Photo de Manuel Valls à l'Assemblée nationale.
13 novembre 2014

Indépendance de la justice

Affaires UMP
 
L’opposition veut entraîner le Gouvernement dans les polémiques à partir d’amalgames, mais il n’y entrera pas. C’est une affaire qui concerne d’abord l’UMP. Le Gouvernement n’a qu’une seule ligne : respect du droit et indépendance de la justice. "Les temps ont changé et l’opposition a du mal à l’admettre : depuis 2012, le temps est révolu des interventions et des pressions sur la justice, à tous les niveaux" a rappelé Manuel Valls devant l'Assemblée mercredi 12 novembre.
"Les responsables politiques ne sont pas au-dessus des lois, du droit, et de l’Etat de droit" a ajouté le Premier ministre. Des progrès ont été actés, sur l’indépendance de la justice (fin des instructions individuelles, …) comme en matière de transparence de la vie publique (loi transparence).
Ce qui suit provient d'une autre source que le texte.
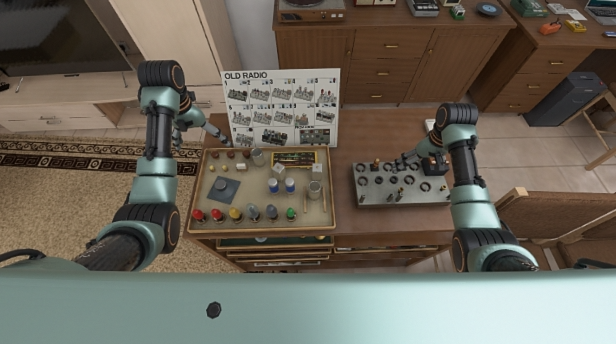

Ce sont d’ailleurs des progrès sur lesquels on aimerait entendre l’opposition, qui s’y est largement opposée quand ces progrès ont été débattus devant le Parlement. Compte-t-elle, oui ou non, revenir sur les réformes que nous avons mises en place?
Nous voulons pour notre part aller encore plus loin, en engageant par des réformes constitutionnelles une réforme du Conseil supérieur de la magistrature et en actant son rôle dans les nominations. L’opposition et ses différentes sensibilités sont-elles prêtes à nous retrouver sur cet enjeu essentiel ? 
Le Gouvernement s’en tient aux faits : "Les comptes de campagne (de Nicolas Sarkozy) ont été rejetés par le Conseil constitutionnel, qui a estimé dès lors que le candidat n’avait pas droit au remboursement forfaitaire déjà perçu, et qu’il devait le restituer ; le Conseil constitutionnel a validé le montant du versement que ce candidat devait verser au Trésor public et a dit que ce versement présentait le caractère d’une sanction ; comme l’a rappelé le parquet de Paris, c’est au vu des seuls éléments portés à sa connaissance par les commissaires aux comptes de l’UMP sur le paiement de cette pénalité que le Parquet a ouvert le 2 juillet une enquête préliminaire, et qu’au terme de celle-ci il a confié le 6 octobre à des juges financiers, évidemment indépendants, l’ouverture d’une information judiciaire pour abus de confiance, complicité et recel". Voilà les faits. Dans toutes ces décisions, il n’y a eu aucune intervention de l’exécutif, aucune. Et comment ne pas rappeler les déclarations le 20 juillet dernier de François Fillon : "Nous sommes frappés par un scandale financier majeur. Aux juges de faire la lumière, nous en tirerons les conséquences ensuite".